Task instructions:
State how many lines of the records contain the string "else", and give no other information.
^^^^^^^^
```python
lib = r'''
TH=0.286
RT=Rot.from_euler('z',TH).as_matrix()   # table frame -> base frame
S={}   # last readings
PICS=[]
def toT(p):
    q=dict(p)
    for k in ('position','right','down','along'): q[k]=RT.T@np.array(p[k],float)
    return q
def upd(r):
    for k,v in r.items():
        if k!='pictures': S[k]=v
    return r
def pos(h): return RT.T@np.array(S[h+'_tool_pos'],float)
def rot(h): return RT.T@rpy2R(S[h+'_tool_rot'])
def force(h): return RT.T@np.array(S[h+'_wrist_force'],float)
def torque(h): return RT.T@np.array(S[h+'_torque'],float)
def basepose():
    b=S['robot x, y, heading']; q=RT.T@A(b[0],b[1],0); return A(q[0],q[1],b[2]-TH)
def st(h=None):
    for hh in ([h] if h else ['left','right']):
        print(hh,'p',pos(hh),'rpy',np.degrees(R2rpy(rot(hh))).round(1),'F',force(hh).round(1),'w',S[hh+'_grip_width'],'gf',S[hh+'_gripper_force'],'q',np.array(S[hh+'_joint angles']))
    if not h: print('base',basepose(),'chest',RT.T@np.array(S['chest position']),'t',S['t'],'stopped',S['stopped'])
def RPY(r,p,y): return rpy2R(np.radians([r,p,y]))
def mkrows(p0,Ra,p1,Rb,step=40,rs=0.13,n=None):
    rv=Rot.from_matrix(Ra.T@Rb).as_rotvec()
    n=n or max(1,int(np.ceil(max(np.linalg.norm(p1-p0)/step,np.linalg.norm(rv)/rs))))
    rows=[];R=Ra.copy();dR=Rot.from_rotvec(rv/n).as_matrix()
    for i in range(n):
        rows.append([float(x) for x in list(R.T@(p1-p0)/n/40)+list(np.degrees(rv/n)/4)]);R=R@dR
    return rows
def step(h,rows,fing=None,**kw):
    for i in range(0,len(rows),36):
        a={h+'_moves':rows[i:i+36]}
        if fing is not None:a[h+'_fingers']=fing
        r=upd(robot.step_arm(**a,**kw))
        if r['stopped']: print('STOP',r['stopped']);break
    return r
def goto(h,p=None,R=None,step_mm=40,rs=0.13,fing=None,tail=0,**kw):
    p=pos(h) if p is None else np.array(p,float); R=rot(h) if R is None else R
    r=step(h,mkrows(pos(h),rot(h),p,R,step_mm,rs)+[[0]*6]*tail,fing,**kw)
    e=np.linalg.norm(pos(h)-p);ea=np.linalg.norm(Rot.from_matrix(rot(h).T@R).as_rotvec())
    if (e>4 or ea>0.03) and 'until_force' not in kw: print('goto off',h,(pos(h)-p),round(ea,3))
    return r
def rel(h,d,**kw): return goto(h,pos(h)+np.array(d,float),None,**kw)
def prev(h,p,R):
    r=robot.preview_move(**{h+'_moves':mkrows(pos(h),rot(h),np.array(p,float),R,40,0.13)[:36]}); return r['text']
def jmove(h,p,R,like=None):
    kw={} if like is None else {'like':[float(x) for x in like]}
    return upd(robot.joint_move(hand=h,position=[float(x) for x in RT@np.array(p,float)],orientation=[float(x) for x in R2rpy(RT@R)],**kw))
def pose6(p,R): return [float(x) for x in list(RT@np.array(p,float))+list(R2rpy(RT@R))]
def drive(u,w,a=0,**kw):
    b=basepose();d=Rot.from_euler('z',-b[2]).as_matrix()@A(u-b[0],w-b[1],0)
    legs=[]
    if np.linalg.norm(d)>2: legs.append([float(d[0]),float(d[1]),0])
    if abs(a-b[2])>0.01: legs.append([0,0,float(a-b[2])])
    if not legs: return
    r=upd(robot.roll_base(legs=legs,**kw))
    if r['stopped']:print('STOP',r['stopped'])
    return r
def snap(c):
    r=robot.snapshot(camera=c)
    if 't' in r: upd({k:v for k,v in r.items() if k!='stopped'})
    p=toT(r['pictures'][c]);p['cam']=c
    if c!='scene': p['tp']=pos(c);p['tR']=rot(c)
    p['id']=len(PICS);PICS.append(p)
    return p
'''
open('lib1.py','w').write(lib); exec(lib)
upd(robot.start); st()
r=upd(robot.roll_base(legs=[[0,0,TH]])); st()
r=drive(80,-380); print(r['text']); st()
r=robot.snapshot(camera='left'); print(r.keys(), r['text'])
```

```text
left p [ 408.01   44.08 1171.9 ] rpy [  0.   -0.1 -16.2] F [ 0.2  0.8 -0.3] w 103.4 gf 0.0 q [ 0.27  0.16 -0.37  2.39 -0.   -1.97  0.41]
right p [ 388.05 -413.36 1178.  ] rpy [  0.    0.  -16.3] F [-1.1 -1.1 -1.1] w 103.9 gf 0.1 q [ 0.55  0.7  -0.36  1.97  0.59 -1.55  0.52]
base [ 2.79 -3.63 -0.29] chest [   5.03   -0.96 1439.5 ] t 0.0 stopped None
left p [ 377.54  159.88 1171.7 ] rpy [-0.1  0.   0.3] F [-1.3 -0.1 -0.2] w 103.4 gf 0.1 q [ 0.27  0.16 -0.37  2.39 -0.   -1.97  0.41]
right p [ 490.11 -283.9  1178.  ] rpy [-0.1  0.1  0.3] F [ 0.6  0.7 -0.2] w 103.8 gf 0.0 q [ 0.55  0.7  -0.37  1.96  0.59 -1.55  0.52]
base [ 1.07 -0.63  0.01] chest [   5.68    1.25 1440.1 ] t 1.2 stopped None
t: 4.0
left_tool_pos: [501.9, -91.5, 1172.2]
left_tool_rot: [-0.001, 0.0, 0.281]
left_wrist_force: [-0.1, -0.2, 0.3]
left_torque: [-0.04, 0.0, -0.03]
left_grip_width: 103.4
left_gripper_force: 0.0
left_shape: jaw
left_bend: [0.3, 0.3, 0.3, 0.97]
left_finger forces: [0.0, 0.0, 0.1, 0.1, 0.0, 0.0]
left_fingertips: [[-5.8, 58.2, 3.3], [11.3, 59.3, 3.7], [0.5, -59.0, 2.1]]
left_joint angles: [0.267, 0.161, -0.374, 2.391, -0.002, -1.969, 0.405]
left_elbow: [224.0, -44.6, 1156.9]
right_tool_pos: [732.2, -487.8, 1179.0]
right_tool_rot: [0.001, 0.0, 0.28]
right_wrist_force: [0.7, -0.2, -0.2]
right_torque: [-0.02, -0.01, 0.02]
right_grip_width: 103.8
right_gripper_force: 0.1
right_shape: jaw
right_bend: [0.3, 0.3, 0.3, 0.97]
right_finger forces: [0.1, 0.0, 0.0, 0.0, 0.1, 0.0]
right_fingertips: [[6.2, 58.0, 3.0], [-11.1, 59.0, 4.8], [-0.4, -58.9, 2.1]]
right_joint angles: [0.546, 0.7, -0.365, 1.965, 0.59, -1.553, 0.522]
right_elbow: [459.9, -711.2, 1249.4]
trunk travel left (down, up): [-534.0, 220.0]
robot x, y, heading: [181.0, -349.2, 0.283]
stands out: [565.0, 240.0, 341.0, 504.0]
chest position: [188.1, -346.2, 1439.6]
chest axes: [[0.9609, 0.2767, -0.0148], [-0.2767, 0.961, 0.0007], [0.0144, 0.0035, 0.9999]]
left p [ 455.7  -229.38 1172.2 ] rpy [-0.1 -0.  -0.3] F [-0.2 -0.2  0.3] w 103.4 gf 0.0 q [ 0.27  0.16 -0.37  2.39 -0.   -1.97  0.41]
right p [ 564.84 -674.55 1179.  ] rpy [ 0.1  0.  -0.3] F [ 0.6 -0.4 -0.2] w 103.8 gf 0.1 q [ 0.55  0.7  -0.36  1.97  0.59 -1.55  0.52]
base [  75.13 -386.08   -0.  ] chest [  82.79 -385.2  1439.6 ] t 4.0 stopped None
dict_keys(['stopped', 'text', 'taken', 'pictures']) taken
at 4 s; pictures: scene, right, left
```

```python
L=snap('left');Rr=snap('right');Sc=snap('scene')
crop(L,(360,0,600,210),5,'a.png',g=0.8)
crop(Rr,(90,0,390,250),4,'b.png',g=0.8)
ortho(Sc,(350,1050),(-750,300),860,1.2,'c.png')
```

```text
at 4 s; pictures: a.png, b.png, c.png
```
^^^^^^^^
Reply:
3